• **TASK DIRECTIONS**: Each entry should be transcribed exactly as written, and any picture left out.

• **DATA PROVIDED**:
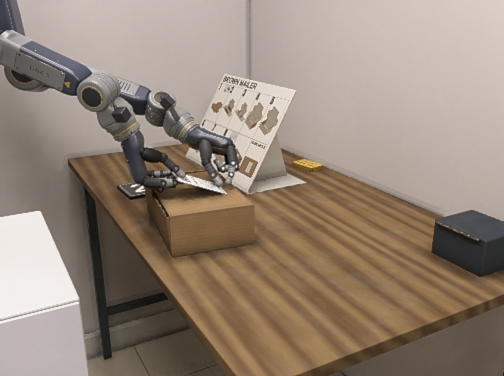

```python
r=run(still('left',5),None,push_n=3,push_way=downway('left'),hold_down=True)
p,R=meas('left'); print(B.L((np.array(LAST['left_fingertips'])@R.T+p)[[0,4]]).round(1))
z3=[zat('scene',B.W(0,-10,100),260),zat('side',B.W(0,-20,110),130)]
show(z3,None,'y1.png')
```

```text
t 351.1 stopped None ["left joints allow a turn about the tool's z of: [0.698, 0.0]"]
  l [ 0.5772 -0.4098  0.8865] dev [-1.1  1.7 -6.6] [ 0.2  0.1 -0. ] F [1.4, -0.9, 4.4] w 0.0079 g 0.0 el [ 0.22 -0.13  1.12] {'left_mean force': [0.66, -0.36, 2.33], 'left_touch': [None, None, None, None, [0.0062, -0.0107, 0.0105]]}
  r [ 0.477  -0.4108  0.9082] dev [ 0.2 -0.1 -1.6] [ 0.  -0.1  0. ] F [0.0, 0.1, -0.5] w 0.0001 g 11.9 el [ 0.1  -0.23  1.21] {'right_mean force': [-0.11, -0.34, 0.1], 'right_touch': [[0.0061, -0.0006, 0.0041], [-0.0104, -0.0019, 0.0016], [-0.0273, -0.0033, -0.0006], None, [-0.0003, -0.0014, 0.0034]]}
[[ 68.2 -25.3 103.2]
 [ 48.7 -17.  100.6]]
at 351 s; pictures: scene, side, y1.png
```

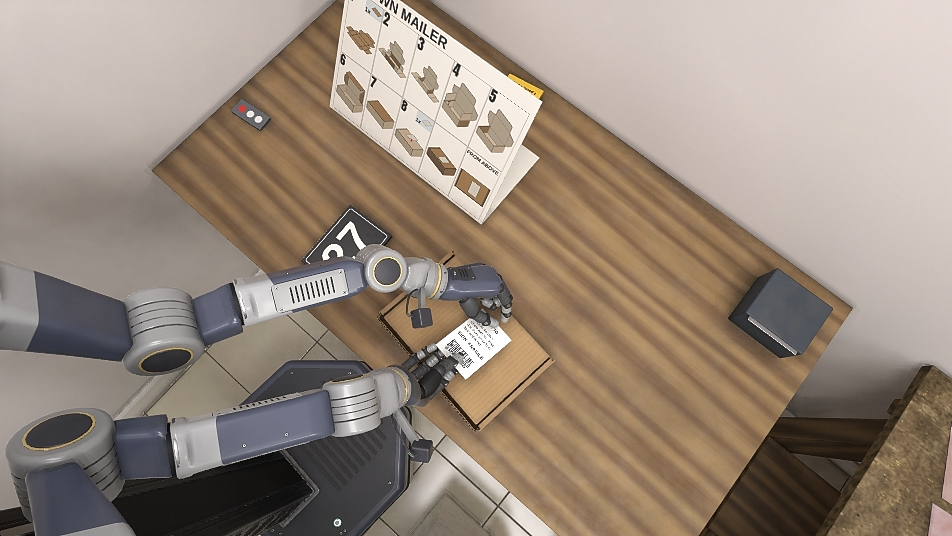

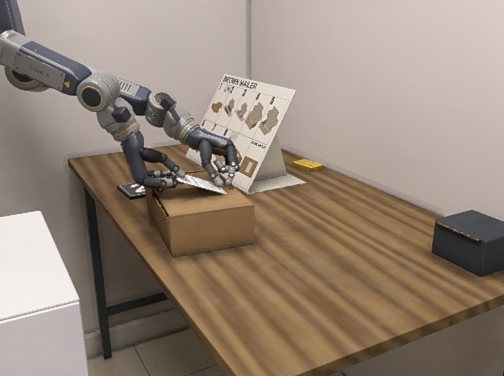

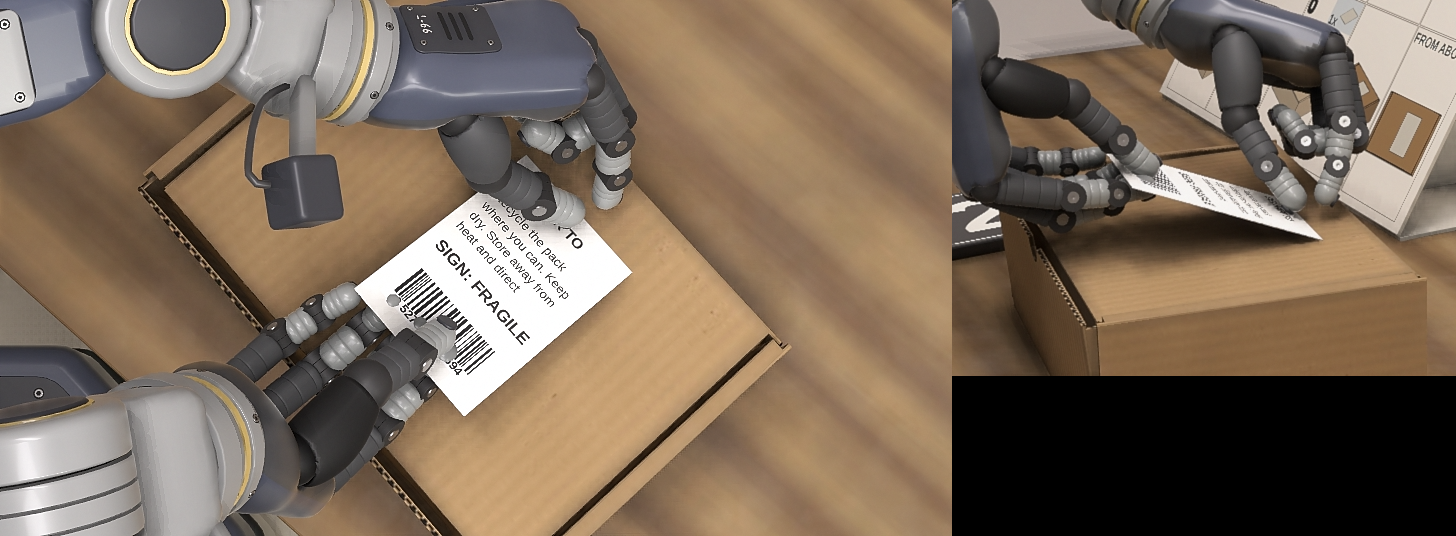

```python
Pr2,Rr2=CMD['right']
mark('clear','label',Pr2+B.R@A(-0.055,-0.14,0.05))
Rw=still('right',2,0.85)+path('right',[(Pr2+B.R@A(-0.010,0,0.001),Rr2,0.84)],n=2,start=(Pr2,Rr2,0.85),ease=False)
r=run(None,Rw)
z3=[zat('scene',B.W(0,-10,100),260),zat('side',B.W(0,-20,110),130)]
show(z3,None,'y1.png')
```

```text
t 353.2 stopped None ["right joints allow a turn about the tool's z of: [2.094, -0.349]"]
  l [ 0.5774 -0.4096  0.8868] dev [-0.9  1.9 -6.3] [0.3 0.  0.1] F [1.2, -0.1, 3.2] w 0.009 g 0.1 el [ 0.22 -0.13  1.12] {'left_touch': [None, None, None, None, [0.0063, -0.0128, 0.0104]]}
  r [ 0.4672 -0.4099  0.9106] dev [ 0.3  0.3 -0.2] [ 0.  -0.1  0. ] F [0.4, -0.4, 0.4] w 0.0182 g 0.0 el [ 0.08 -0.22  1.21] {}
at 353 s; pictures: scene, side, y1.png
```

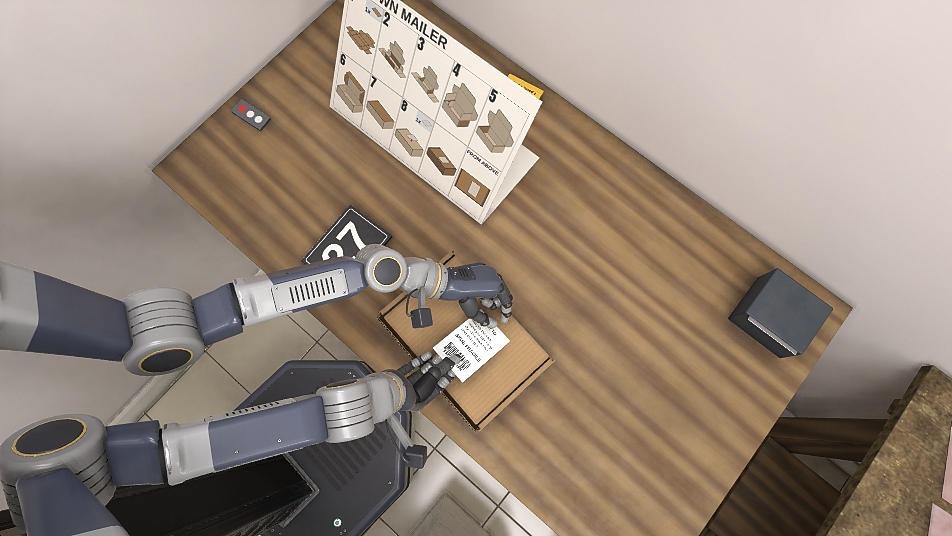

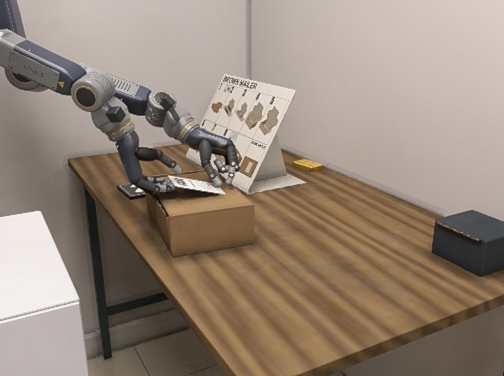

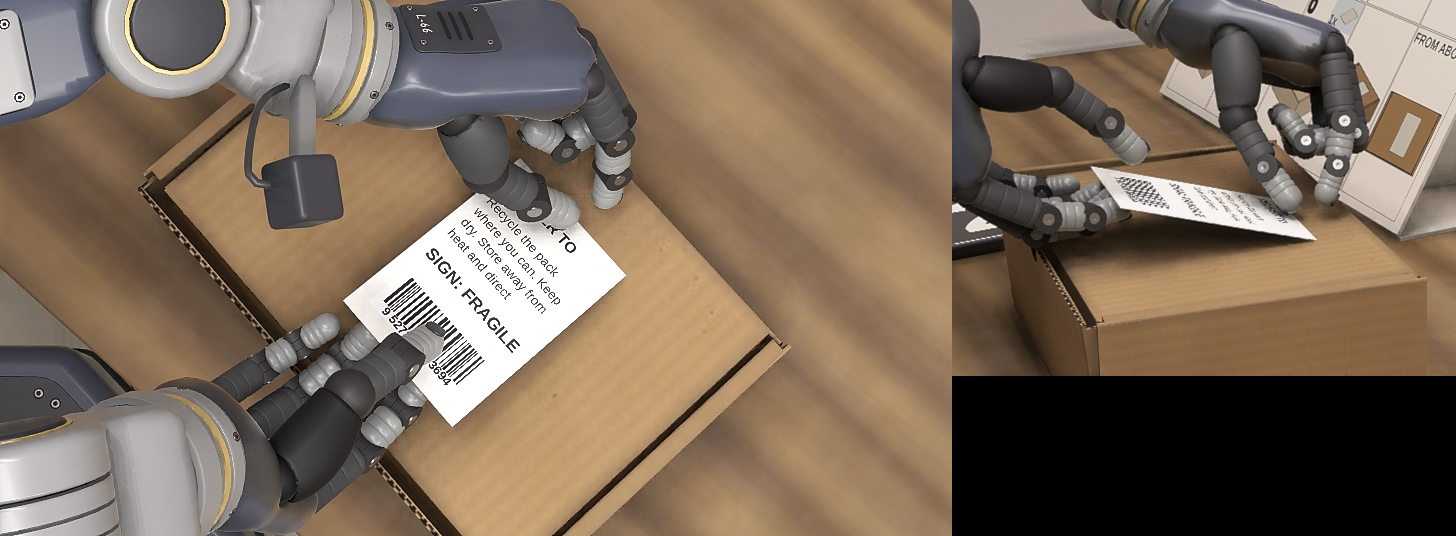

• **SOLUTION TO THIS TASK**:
```python
r=run(still('left',5),None,push_n=3,push_way=downway('left'),hold_down=True)
p,R=meas('left'); print(B.L((np.array(LAST['left_fingertips'])@R.T+p)[[0,4]]).round(1))
z3=[zat('scene',B.W(0,-10,100),260),zat('side',B.W(0,-20,110),130)]
show(z3,None,'y1.png')
```

```text
t 351.1 stopped None ["left joints allow a turn about the tool's z of: [0.698, 0.0]"]
  l [ 0.5772 -0.4098  0.8865] dev [-1.1  1.7 -6.6] [ 0.2  0.1 -0. ] F [1.4, -0.9, 4.4] w 0.0079 g 0.0 el [ 0.22 -0.13  1.12] {'left_mean force': [0.66, -0.36, 2.33], 'left_touch': [None, None, None, None, [0.0062, -0.0107, 0.0105]]}
  r [ 0.477  -0.4108  0.9082] dev [ 0.2 -0.1 -1.6] [ 0.  -0.1  0. ] F [0.0, 0.1, -0.5] w 0.0001 g 11.9 el [ 0.1  -0.23  1.21] {'right_mean force': [-0.11, -0.34, 0.1], 'right_touch': [[0.0061, -0.0006, 0.0041], [-0.0104, -0.0019, 0.0016], [-0.0273, -0.0033, -0.0006], None, [-0.0003, -0.0014, 0.0034]]}
[[ 68.2 -25.3 103.2]
 [ 48.7 -17.  100.6]]
at 351 s; pictures: scene, side, y1.png
```




```python
Pr2,Rr2=CMD['right']
mark('clear','label',Pr2+B.R@A(-0.055,-0.14,0.05))
Rw=still('right',2,0.85)+path('right',[(Pr2+B.R@A(-0.010,0,0.001),Rr2,0.84)],n=2,start=(Pr2,Rr2,0.85),ease=False)
r=run(None,Rw)
z3=[zat('scene',B.W(0,-10,100),260),zat('side',B.W(0,-20,110),130)]
show(z3,None,'y1.png')
```

```text
t 353.2 stopped None ["right joints allow a turn about the tool's z of: [2.094, -0.349]"]
  l [ 0.5774 -0.4096  0.8868] dev [-0.9  1.9 -6.3] [0.3 0.  0.1] F [1.2, -0.1, 3.2] w 0.009 g 0.1 el [ 0.22 -0.13  1.12] {'left_touch': [None, None, None, None, [0.0063, -0.0128, 0.0104]]}
  r [ 0.4672 -0.4099  0.9106] dev [ 0.3  0.3 -0.2] [ 0.  -0.1  0. ] F [0.4, -0.4, 0.4] w 0.0182 g 0.0 el [ 0.08 -0.22  1.21] {}
at 353 s; pictures: scene, side, y1.png
```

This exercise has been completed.